The scowl is clarified as Ryker calls, “Hurry it up, hayseed,” down the street, and just for that Vivian slows to a saunter, letting her hips sway as she approaches. Nearly turns her ankle on an uneven bit of paving, but it’s worth it for the way both expressions grow in response. She likes this jacket for a reason.
“Well hey, stranger,” Larkin drawls, sliding off the bin as she reaches them, and because impulse and the wild reality of what she’s doing are still fizzing close under her skin and Ryker’s still glaring and there’s nothing at all subtle about the way Larkin’s looking at her, Vivian grabs her by the straps over her chest – overalls, she honestly despairs sometimes – and pulls her in hard for a kiss that goes too deep for polite company.
Ryker makes an exaggeratedly disgusted sound, but propriety definitely isn’t high in Larkin’s mind given the way her mouth opens in response and her hands clamp tight over her hips.
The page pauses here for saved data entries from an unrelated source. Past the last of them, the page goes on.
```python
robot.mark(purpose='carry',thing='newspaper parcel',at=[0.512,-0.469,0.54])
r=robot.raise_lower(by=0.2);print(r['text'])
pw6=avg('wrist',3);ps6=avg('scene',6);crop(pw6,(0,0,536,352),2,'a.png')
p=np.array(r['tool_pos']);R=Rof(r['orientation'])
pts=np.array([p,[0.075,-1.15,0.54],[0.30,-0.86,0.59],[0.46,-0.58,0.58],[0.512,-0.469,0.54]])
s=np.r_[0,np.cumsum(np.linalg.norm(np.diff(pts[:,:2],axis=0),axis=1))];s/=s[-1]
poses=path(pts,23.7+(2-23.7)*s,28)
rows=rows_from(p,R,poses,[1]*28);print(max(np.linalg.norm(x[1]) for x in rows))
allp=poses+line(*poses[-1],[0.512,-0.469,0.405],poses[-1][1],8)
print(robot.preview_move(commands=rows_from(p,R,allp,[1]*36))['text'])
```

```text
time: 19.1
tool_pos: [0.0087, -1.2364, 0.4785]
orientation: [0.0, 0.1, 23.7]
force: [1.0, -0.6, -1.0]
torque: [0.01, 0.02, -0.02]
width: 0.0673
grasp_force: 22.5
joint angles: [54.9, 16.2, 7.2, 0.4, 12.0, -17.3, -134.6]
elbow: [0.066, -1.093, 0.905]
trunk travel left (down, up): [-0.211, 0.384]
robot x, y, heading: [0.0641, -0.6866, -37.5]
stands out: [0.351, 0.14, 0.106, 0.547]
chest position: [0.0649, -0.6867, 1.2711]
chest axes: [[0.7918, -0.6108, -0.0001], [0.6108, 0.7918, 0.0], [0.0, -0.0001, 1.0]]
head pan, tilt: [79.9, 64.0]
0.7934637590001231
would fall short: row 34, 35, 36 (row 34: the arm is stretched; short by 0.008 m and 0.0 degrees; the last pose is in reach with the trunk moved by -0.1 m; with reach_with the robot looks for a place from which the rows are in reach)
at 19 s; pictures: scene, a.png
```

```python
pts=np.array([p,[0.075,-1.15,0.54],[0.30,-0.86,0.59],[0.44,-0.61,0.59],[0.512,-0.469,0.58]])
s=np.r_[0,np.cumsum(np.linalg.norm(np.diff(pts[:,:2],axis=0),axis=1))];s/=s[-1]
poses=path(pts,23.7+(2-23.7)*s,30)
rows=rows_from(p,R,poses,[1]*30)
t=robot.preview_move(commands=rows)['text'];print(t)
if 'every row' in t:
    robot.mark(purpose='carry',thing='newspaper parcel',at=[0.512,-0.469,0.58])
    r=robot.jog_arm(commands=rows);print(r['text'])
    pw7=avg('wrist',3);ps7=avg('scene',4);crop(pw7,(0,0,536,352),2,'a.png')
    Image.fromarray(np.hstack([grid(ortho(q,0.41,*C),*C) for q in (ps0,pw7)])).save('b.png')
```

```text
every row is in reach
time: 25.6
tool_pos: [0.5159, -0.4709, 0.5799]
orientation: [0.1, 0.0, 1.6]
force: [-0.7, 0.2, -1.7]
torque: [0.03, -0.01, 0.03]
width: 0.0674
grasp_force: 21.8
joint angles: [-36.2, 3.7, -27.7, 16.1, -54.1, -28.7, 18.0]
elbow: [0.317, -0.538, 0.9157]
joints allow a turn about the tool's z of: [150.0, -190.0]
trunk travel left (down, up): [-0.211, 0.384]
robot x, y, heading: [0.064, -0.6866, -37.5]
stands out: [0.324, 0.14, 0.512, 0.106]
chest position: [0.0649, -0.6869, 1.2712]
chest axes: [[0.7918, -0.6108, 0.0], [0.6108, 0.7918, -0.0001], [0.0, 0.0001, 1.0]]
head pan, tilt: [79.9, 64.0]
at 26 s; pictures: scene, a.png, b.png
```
It’s good, it’s always so good, and plans be damned Vivian could spend the rest of their night testing the limits of this particular activity alone.
A half-minute or half-eternity later Ryker huffs in a more genuinely frustrated way, though, and socks Larkin in the back hard enough Vivian feels the impact as their teeth clip together. It’s Larkin who pulls away, eyes moving towards her sibling; her smile’s still there but there’s a dazed edge to it now, and Vivian would feel smug about this accomplishment if only she could be sure her own smirk hasn’t gone a little goofy.
“Alright, alright,” Larkin is saying, loosing her grip, and Vivian lets her go with marked reluctance.
“What’s the rush anyway?” she says, though, come to think on it, making out in eyesight of the building her dad could come back to at any moment may not be as good an idea at it seemed at first glance. The tingle in her lips and warmth in her belly is kind of hard to regret even so. “The fair goes all night, don’t it?”
“Oh, the exhibition goes non-stop,” Larkin says, all Las Vegas brat, “but Rye doesn’t reckon Christine’ll hang around much past ten.”
Vivian’s worked hard to shed her New Girl status, so she doesn’t like that the name rings zero bells. “Christine?”
“In special needs with us,” Larkin says, as casually unashamed about it as the first time it came up. The twins can rig phones that self-erase messages as soon as they’re sent, but Vivian’s seen their essays; a sharp middle schooler could beat them in literacy. “Deaf or the like.”
“Mute,” Ryker says, and Larkin waves a hand as if to say, just so.
Vivian’s looking closer at Ryker now, and – she’s not dressed up, exactly, the way people usually do, but there’s something a little sharper about the way she looks, hair maybe a little neater, and definitely something a little defensive in the side-eye she gets in response. Vivian smiles, broad and toothy. “Oh, I see.”
“Is that why you tripped?” Ryker says, bland.
Larkin cheerfully plants a hand against her sister and shoves, following close behind, and as they finally start moving down the street she says over her shoulder, “You’re part of the plan.”
“There’s a plan?” Vivian says.
“No,” Ryker says.
“Yes,” Larkin says. “I am over the pining. We will go, we will find Christine. She and me-” meaning Vivian, or at least she hopes, “will be great big queers next to you. You will be officially sighted as both okay with it and probably a great big queer yourself because of genetics or whatever. Your opening will be made, and then you can go make out in a haunted house.”
“Seriously, that's the plan?” Vivian says, not sure whether to laugh or return to despair.
“Yes,” Ryker says, sounding despairing enough for them both.